Christophe Weber, Glaxo's senior vice president and regional director for the Asia-Pacific region, said in an interview on Friday that the company cut prices by 30 percent to 50 percent for all of its medicines in Indonesia as part of plans to raise sales volumes in Asia, which is expected to spend more on health care in the years ahead.

"We are very much volume-driven," Weber said. "By reducing prices, of course, we'll reduce our margin. But if the [sales] volume increases significantly, that's fine.
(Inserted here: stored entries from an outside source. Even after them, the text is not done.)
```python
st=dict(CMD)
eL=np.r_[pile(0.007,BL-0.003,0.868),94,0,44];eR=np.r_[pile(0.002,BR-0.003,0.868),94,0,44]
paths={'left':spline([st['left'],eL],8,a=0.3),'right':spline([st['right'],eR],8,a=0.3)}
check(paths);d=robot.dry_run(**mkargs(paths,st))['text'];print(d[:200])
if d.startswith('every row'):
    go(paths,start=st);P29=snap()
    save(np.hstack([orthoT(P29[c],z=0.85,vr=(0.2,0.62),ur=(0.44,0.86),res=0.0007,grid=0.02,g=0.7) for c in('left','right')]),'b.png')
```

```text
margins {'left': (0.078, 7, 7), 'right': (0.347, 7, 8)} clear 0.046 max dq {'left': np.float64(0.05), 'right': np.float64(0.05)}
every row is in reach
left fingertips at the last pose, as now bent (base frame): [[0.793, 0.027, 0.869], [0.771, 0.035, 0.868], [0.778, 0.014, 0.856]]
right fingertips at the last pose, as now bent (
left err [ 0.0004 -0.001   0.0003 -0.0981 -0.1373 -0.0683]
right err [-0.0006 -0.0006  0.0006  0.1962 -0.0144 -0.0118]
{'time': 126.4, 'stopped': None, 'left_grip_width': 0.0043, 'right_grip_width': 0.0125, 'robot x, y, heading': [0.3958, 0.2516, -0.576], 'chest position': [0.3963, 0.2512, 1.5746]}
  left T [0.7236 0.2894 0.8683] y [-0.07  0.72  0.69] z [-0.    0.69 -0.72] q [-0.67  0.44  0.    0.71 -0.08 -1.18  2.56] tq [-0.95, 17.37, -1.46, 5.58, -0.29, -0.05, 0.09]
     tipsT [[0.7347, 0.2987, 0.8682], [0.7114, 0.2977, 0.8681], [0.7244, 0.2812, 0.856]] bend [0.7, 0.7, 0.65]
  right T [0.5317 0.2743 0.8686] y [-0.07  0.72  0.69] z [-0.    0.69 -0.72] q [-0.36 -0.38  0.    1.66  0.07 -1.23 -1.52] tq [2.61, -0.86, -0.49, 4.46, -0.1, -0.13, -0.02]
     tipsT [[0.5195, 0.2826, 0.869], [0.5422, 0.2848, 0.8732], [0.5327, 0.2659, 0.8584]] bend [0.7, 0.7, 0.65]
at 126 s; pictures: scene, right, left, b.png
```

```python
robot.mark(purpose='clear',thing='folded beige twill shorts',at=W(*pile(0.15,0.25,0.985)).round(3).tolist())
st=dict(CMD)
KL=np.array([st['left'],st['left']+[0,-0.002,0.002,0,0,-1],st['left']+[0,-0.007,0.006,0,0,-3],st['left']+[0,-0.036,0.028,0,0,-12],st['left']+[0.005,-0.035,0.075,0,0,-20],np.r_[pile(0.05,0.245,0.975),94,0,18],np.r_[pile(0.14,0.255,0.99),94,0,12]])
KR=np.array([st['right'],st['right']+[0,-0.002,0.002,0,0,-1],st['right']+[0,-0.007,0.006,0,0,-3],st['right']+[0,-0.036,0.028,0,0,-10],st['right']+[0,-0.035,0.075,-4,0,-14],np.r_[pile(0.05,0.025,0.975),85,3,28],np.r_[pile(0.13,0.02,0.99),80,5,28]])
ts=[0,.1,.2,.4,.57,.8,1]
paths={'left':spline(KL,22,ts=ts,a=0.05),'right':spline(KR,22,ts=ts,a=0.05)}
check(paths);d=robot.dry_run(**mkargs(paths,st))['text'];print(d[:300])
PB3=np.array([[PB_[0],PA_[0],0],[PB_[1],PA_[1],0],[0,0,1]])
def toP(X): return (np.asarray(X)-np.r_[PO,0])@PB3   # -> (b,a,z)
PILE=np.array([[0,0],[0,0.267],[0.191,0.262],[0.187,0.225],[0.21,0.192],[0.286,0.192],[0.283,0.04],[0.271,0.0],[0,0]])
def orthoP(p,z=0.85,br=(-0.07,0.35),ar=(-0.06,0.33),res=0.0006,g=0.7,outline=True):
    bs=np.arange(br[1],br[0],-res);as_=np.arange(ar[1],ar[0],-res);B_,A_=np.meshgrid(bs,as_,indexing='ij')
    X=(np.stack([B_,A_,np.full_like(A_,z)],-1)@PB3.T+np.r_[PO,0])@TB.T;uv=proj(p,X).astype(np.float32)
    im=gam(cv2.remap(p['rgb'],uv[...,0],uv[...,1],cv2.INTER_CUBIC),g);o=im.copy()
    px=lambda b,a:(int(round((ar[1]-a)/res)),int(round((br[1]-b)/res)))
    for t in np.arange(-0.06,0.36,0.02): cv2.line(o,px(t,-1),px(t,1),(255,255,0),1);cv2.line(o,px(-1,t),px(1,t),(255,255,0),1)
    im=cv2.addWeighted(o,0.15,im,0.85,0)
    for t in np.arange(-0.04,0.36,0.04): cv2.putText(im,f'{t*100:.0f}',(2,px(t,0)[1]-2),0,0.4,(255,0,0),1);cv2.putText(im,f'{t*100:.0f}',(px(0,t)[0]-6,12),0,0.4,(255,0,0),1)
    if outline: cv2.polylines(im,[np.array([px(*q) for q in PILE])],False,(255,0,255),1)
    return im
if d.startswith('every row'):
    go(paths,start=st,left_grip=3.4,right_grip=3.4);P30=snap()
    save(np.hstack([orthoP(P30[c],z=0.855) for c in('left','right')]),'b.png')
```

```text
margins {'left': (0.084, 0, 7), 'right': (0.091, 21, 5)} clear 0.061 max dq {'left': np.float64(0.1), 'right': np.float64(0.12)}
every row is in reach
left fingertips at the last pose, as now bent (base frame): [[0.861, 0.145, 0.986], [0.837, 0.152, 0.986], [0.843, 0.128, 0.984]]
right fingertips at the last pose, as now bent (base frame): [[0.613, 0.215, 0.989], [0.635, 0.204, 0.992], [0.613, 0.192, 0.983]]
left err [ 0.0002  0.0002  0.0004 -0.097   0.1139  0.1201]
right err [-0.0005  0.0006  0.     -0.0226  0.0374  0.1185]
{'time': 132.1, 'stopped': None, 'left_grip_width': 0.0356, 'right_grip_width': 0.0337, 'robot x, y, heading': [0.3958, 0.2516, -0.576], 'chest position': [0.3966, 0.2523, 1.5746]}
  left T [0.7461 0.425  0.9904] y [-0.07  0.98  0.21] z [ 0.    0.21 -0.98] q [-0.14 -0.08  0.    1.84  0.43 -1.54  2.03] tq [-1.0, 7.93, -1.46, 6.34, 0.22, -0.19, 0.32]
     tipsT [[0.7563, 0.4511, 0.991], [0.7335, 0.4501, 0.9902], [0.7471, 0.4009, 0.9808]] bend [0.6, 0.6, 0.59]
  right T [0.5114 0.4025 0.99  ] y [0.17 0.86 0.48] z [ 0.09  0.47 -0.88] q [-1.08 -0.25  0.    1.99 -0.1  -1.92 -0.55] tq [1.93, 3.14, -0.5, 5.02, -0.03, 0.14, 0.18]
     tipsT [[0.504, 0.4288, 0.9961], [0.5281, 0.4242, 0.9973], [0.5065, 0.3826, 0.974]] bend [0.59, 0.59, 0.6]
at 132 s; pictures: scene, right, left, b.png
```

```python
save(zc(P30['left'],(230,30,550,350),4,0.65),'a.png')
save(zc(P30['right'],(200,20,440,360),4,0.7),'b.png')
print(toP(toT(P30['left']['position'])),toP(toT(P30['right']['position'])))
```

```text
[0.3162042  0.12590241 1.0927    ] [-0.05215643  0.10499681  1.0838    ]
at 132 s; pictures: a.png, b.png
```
"Clearly, this part of the world will represent a very significant part of the company [revenues]," he added, "more than 20 percent in the near future, and certainly, a major part of our growth."

The company could not say immediately how much of its revenues were driven by Asia now.

Glaxo cut prices for all its drugs sold in the Philippines in 2009 and found that sales of some of them, like its antibiotic Augmentin, jumped 50 percent.

It extended the same pricing policy for Indonesia this month and intends to do the same for other developing countries in the near future, but Weber declined to name them to pay.

Health care spending in Asia can only rise with growing affluence and many countries starting at a very low base, Weber said. While health expenditure is $3,181 per capita in Australia, it is $98 in Thailand, $37 in Vietnam and the Philippines and $26 in Indonesia, according to Glaxo.